Köln.

Magnesium ist in Deutschland der Spitzenreiter bei den Nahrungsergänzungsmitteln – obwohl nur die wenigsten Bundesbürger mit dem Mineralstoff unterversorgt sind. Die je nach Alter und Geschlecht empfohlenen 300 bis 350 Milligramm pro Tag lassen sich laut Deutscher Gesellschaft für Ernährung (DGE) leicht über die Nahrung aufnehmen. Trotzdem helfen viele Verbraucher mit Nahrungsergänzungsmitteln nach. Diese sind zudem häufig sehr großzügig dosiert. Die Verbraucherzentrale Sachsen hat deshalb nun das Kölner Pharmaunternehmen Klosterfrau verklagt.

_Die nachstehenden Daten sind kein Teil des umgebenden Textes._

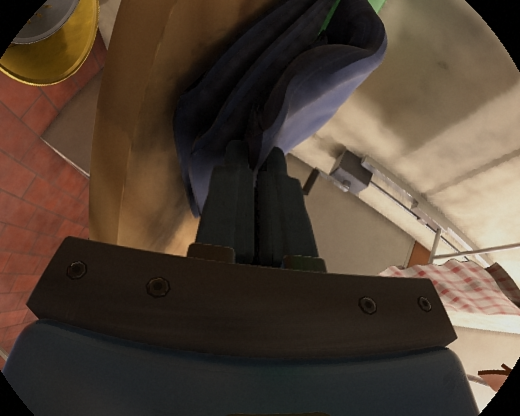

Deren Tabletten „Taxofit Magnesium 600 Forte“ enthalten 600 Milligramm Magnesium pro Stück. Das Bundesinstitut für Risikobewertung (BfR) empfiehlt, täglich maximal 250 Milligramm über Nahrungsergänzungsmittel einzunehmen. „Wir finden, dass sich Anbieter an diese Empfehlung halten sollten“, sagt Birgit Brendel, Ernährungsexpertin der Verbraucherzentrale Sachsen. Wer ohne Not zu viel Magnesium einnimmt, riskiert eine Überdosierung, die mit Durchfall, Erbrechen einhergehen und bei sehr hohen Dosen auch zu Muskelschwäche oder Blutdruckabfall führen kann. Die MCM Klosterfrau Vertriebsgesellschaft teilte mit, es handele sich um ein sicheres Lebensmittel, das seit über zwei Jahren im Verkehr sei und bei dem es kein Gefährdungspotenzial gebe.

Bislang gebe es für den Höchstgehalt an Magnesium in Ergänzungspräparaten keine gesetzlichen Vorgaben, sagt Brendel. „Genau diesen Punkt soll unsere Klage klären. Wir wünschen uns eine richterliche Aussage dazu, ob eine so hohe Dosis nicht schon in den therapeutischen Bereich geht.“ Die Entscheidung des Landgerichts Köln wird aber voraussichtlich erst in mehreren Monaten fallen. Eigentlich obliegt die Regelung solcher Höchstwerte der Europäischen Kommission. Das Bundesministerium für Ernährung und Landwirtschaft (BMEL) habe dies schon mehrfach eingefordert, teilt die Behörde auf Anfrage mit. Die Antworten ließen aber nicht darauf schließen, dass Vorschläge für entsprechende Höchstgehaltsregelungen in absehbarer Zeit zu erwarten seien.

Daher habe man nun das BfR beauftragt, „eine aktuelle Bewertung zu Vitaminen und Mineralstoffen in Nahrungsergänzungsmitteln vorzunehmen“. Diese Bewertung werde eine wesentliche Grundlage sein, um noch einmal zu prüfen, ob bundesgesetzlich geregelte Höchstmengen für bestimmte Stoffe sinnvoll sein könnten. Das solle auch dazu beitragen, Nahrungsergänzungsmittel klar von Arzneimitteln abzugrenzen und Rechtssicherheit für Unternehmen und Überwachungsbehörden zu schaffen.

Denn anders, als viele Verbraucher glauben, zählen Nahrungsergänzungsmittel in Deutschland vor dem Gesetz nicht als ­Arznei-, sondern als Lebensmittel. Sie werden also vor der Markteinführung nicht auf Wirksamkeit und Sicherheit geprüft und dürfen – ebenso wie Lebensmittel – mit sogenannten Health Claims werben. Gleich vier dieser Gesundheitsversprechen hätte Klosterfrau auf seinen Magnesium-Tabletten verwendet, erklärte Brendel. Alle vier hätten das rechtlich zulässige Maß überschritten. Aus diesem Grund hatte die Verbraucherzentrale den Anbieter im Mai bereits abgemahnt. Die Slogans seien inzwischen verschwunden. Eine Ausnahme ist das Magnesium-Präparat von Klosterfrau keineswegs – weder bei den laut Verbraucherzentrale „unzulässigen“ Werbeaussagen, noch bei der hohen Dosierung. Im Januar hatte der Verbraucherzentrale Bundesverband (vzbv) eine Stichproben-Untersuchung vorgestellt. Über 60 Prozent der untersuchten Präparate waren demnach überdosiert.